Country Profiles

China COUNTRY PROFILE
The processing sector

The continuum of actors in the Chinese slaughter sector includes: uncertified individual slaughter households; certified centralised slaughter points; and modern mechanised abattoirs.

Liberalisation in the 1980s and 1990s saw the proliferation of uncertified household slaughtering in backyards and courtyards throughout peri-urban and rural areas of China. As late as the mid-2000s, there may have been 40,000 slaughter households in China that slaughtered the majority of China’s cattle (although there are certainly many less than that that now). The slaughter households played an important role in providing low cost services to meet the demands of mass markets in short and direct supply chains (through family and kinship members) with a very large number of participants, the majority of which belong to the Hui ethnic minority. Slaughter households are generally viable under a range of scenarios.6

However household slaughtering can be rudimentary (bed slaughtering, poor water and drainage facilities, absence of cold chain facilities, materials that are not easily cleaned or sanitised) and policy-makers are increasingly concerned about effluent, food safety issues (diseases, residues, parasites and bacterial infection). Although slaughter fees have been abolished in most cities, business registration enable local government to tax economic activity and allow larger plants to capture cattle supply and markets. As a result, municipal officials in particular have increasingly applied national standards (designed for pig slaughter) required for registration (capital registration requirements, basic infrastructure and inspection regimes).

Thus, there has been a large shift toward slaughter into what are known as “designated slaughter points”, of which there were about 2,000 at county level and below (China Meat Association, personal communication, 2004). There are many different forms of certified slaughter units. Most cities (including Beijing) have large but basic state or collective facilities where butchers slaughter for a service fee, and then sell into wet markets in the cities. Certified plants also include larger corporate abattoirs with mechanised slaughter lines, cold storage, water treatment facilities, where the company takes ownership of the cattle. Many of the plants are state-owned or reformed companies that come under the General Food Company system, still overseen by the China Meat Association and the Ministry of Commerce.

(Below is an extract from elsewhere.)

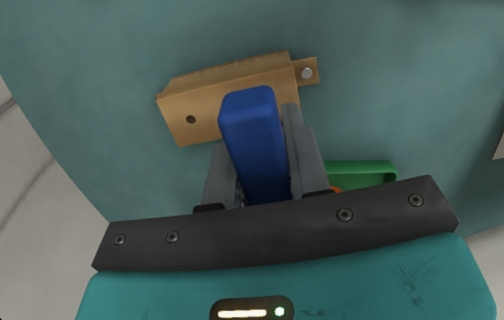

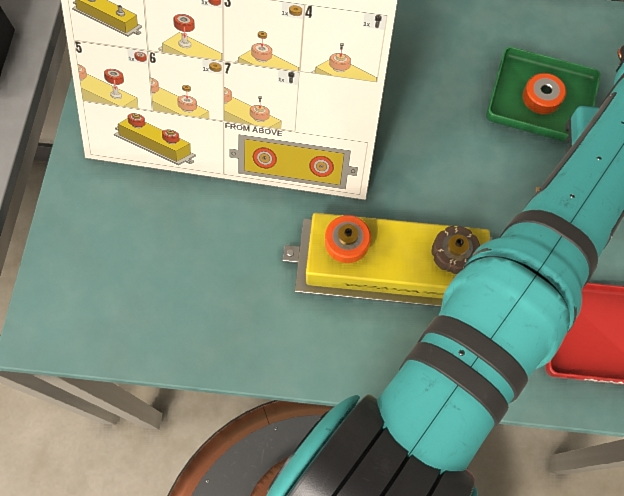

However one of the features of the Chinese beef industry is the investment in modern mechanised plants that take ownership of cattle and beef. There are perhaps 20 large modern abattoirs in China that are large by Chinese (but not world) standards, and use international-level technology.7 To build agro-industrialisation and dragon head enterprises, the sector has since the 1990s been heavily promoted by the state through numerous preferential policies. This has laid the foundations of a strong modern abattoir sector.

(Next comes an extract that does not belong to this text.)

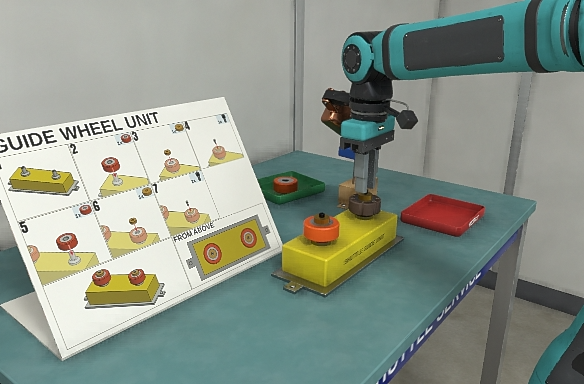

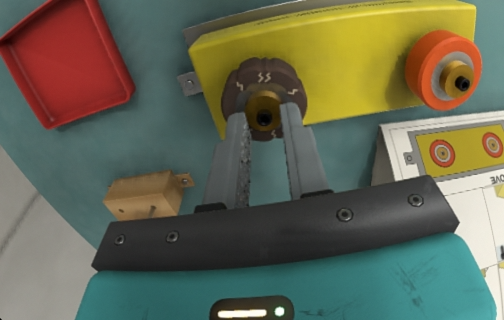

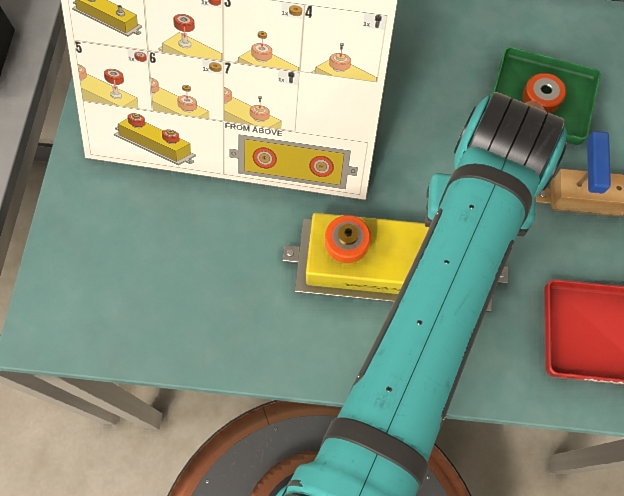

Budgeting of a representative modern abattoir in the mid-2000s revealed several major determinants of profitability including capital costs (for investment and working capital in cattle) and labour costs (which are increasing). Favourable input-output price relativities (access to higher value markets) are required for profitability. The ability to value higher-value beef to the domestic HRI trade on a consistent basis is a challenge for many Chinese abattoirs, and is major source of competitive advantage for imported (Australian) beef. Successful Chinese abattoirs seek to differentiate product and reputation through branding (rather than standards). Finally, capacity utilisation and therefore overhead costs are critical. Modern abattoirs have for decades operated well under capacity (20-80%) for the underlying reasons mentioned above. Low capacity utilisation is exacerbated today by limited supply (i.e. high price) of slaughter cattle. The import of Australian cattle is seen by industry in China as way of alleviating this constraint.

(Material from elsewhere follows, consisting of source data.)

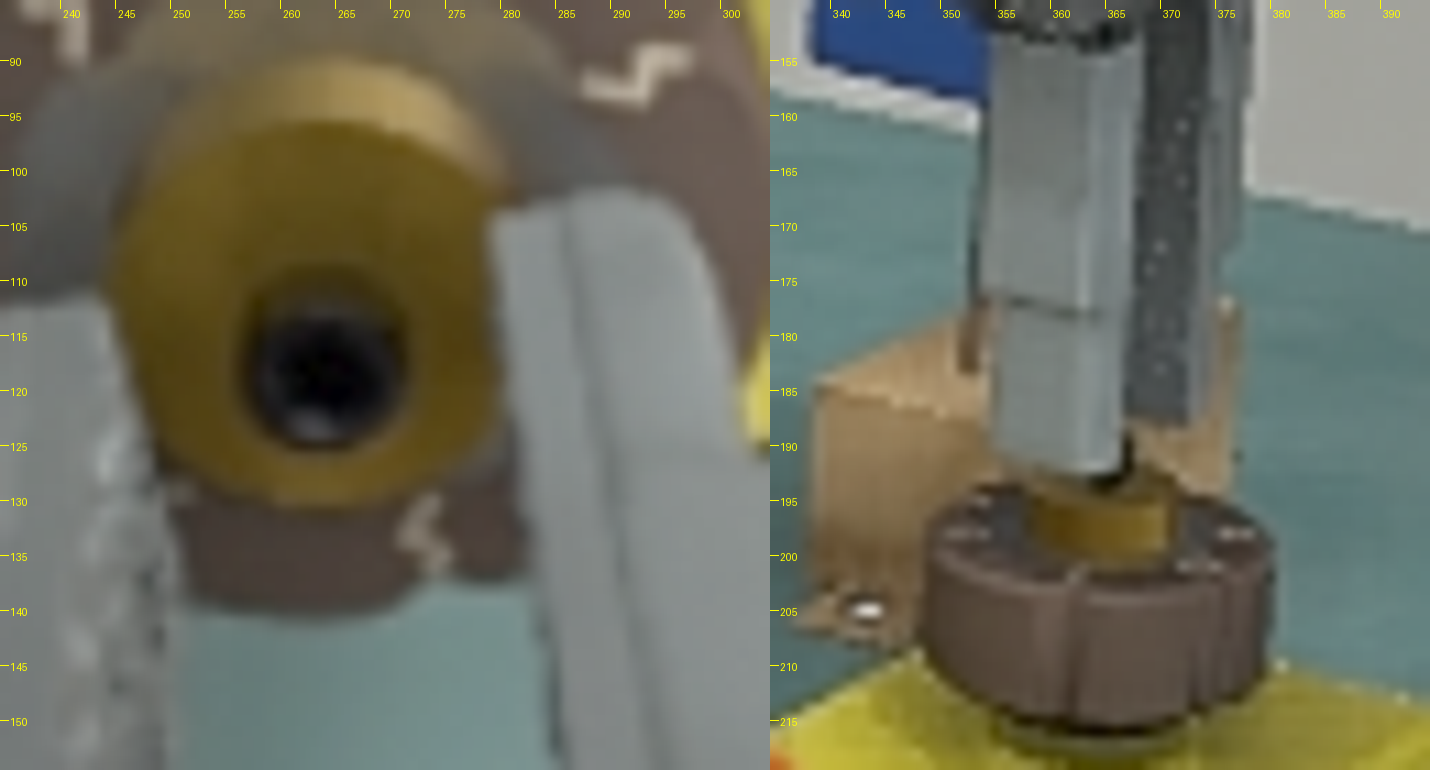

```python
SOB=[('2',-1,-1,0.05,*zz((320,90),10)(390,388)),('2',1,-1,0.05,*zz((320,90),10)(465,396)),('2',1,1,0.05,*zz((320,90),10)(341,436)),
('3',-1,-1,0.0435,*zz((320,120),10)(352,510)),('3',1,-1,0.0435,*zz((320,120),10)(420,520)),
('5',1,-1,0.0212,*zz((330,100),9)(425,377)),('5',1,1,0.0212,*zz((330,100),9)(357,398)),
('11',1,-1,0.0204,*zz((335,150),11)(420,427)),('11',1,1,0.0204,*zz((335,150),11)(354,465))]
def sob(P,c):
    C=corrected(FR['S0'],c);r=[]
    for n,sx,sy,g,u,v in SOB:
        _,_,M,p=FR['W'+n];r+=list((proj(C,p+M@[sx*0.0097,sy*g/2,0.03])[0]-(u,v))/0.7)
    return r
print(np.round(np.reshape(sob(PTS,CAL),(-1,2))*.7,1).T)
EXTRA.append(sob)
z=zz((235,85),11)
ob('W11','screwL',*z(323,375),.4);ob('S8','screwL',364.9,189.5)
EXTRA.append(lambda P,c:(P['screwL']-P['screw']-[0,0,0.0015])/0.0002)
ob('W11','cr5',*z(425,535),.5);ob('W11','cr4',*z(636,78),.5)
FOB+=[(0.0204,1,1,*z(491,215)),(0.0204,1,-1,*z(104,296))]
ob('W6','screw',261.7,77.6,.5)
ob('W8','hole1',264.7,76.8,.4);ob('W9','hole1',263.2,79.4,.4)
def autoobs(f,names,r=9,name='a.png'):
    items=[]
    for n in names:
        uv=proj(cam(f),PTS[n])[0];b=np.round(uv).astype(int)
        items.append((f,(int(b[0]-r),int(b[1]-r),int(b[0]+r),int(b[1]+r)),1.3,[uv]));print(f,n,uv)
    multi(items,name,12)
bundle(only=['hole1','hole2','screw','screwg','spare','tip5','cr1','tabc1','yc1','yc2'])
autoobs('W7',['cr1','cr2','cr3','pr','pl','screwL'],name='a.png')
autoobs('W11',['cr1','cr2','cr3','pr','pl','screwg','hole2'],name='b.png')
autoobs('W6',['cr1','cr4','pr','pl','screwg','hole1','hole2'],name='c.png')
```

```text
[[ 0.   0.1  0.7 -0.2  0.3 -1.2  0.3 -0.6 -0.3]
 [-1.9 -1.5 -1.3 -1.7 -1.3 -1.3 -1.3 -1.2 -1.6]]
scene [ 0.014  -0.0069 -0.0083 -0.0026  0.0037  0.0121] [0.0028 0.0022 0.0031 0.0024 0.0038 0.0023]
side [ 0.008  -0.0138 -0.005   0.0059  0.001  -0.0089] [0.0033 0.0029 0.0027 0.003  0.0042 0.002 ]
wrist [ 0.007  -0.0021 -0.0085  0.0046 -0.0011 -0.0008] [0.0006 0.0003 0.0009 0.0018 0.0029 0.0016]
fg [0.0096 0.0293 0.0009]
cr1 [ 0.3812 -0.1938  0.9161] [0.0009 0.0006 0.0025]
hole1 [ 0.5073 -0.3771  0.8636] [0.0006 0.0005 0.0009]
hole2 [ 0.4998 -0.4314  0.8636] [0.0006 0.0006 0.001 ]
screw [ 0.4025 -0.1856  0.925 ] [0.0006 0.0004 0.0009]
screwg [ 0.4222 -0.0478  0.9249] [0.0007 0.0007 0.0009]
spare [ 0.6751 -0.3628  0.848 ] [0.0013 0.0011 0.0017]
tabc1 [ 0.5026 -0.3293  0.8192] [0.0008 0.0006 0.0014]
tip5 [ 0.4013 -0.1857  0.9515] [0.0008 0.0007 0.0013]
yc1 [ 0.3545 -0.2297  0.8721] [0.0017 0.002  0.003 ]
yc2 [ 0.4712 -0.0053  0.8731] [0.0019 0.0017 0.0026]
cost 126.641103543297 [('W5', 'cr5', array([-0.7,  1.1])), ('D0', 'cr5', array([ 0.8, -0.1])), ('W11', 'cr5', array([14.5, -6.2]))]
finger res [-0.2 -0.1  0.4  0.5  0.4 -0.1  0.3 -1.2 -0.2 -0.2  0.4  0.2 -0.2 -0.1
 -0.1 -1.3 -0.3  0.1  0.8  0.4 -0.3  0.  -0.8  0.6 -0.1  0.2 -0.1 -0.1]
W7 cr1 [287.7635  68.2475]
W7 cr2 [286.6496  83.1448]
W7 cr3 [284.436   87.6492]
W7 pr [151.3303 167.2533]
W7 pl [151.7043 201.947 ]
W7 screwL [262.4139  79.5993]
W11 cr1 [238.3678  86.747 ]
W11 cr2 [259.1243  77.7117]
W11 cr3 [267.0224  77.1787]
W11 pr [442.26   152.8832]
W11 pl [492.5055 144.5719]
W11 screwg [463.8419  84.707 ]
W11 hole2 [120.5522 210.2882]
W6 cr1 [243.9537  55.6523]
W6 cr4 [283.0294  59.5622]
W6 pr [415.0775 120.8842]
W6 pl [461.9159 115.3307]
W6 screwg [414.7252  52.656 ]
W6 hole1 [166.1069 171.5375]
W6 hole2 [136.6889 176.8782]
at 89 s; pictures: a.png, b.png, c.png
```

6 Budget analysis of a representative slaughter household (2,000 head per year) reveals that profits are positive but slim, where beef sales are equivalent of the cost of cattle, but where margins are made on offal and by-products. Overhead costs are very low but would increase significantly if they conformed to registration standards which, together with inspection fees, reduce profitability by 40%. Even then, returns to household cattle slaughtering are higher than returns to specialised cattle fattening and average urban incomes.
7 Fifteen “modern” abattoirs interviewed are: Sishui and Xisen in Shandong; Bangjie, Luohe and Shunaghui in Henan; Dexin and Haoyue in Jilin, Fucheng and Hu’an in Hebei; Kangda, Yuxiangyuan and Jinwei Furen in Beijing; Caoyuan Xingfa and Ke’erqin in Inner Mongolia; Hualing in Xinjiang; Yurn in Jiangsu; and Xin’ao in Sichuan.